Consequently, at t2 – before the mathematician actually comes up with the brilliant
proof – the mathematician is irrational, whereas before t2, she was not.
 General upshot: That an agent has the ability to recognize a very complex inconsistency does not
mean that she exercises that ability; and if she does not, and does not seem as if the mere fact that
she had the ability to recognize a very complex inconsistency suffices to make her complexly
inconsistent beliefs irrational.
Irrationality = mental conflict that could have been avoided by a specific kind of reasoning?
Idea: Being irrational is being in a standpoint-conflict that would have been avoided if one had
engaged in a very rudimentary form of reasoning, i.e. something like automated belief-updating.

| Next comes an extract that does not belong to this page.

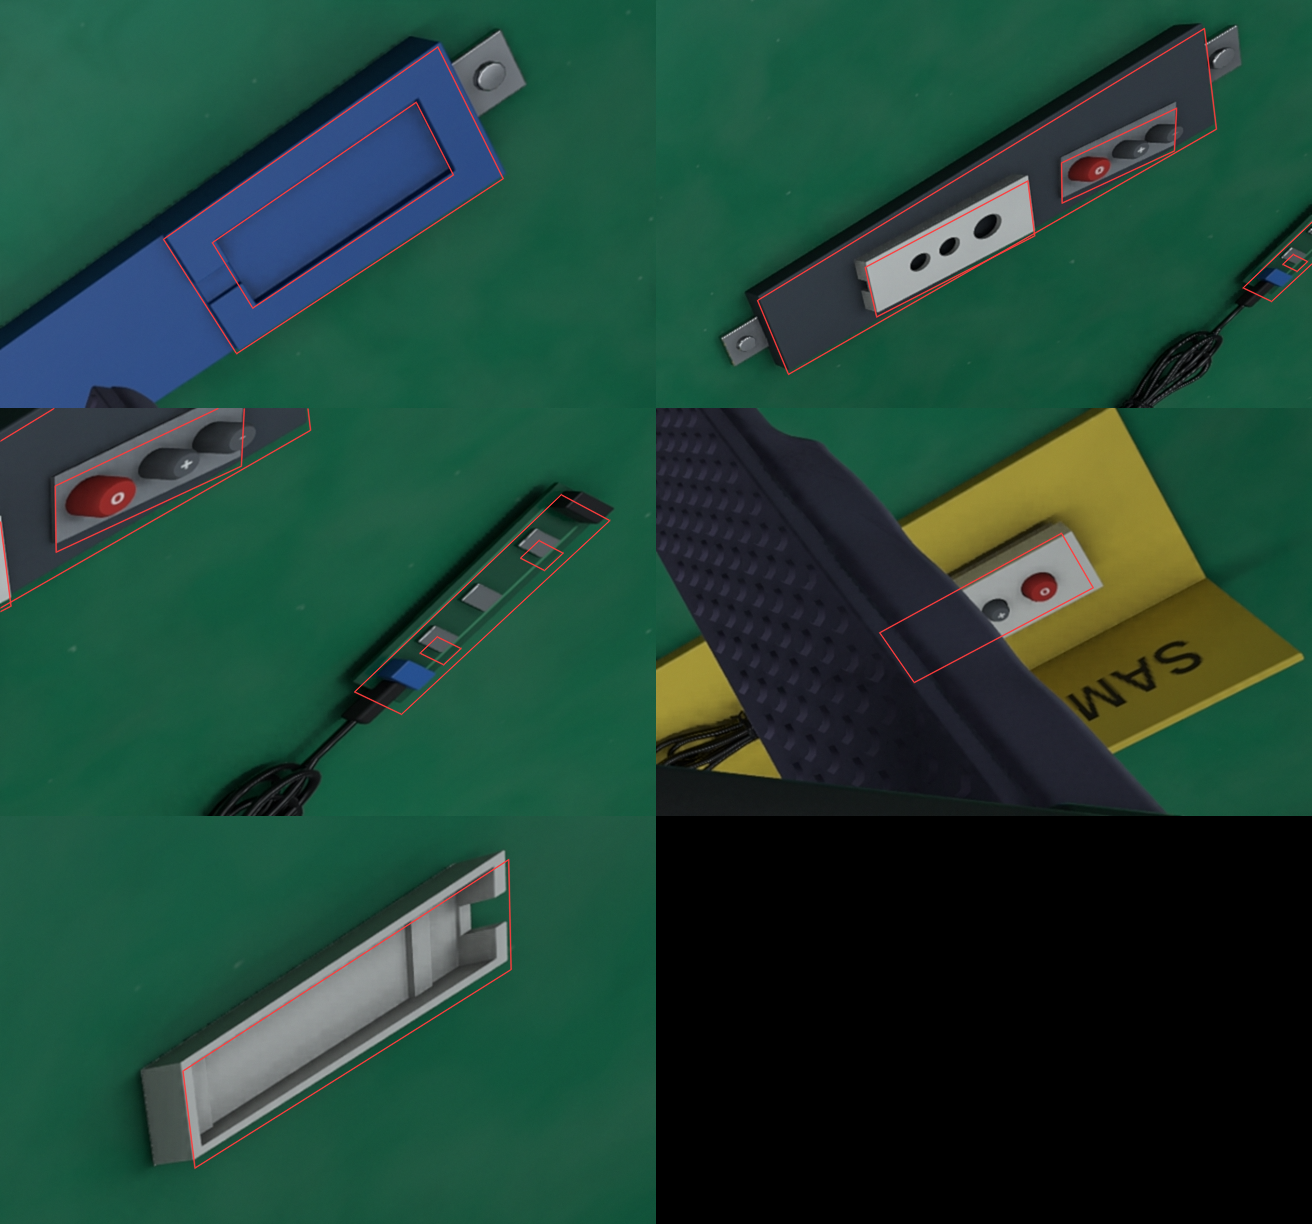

Problem 1: Specifying the right kind of mental process is not easy
Problem 2: Whether there is a specific kind of reasoning that has the power to safeguard against
mental conflict seems to be an empirical question.
Problem 3: The resulting account looks hideously gerrymandered; in particular, whether one is
irrational at a time would turn out depend on a combination of one’s mental states at that time and
one’s mental processes at earlier times.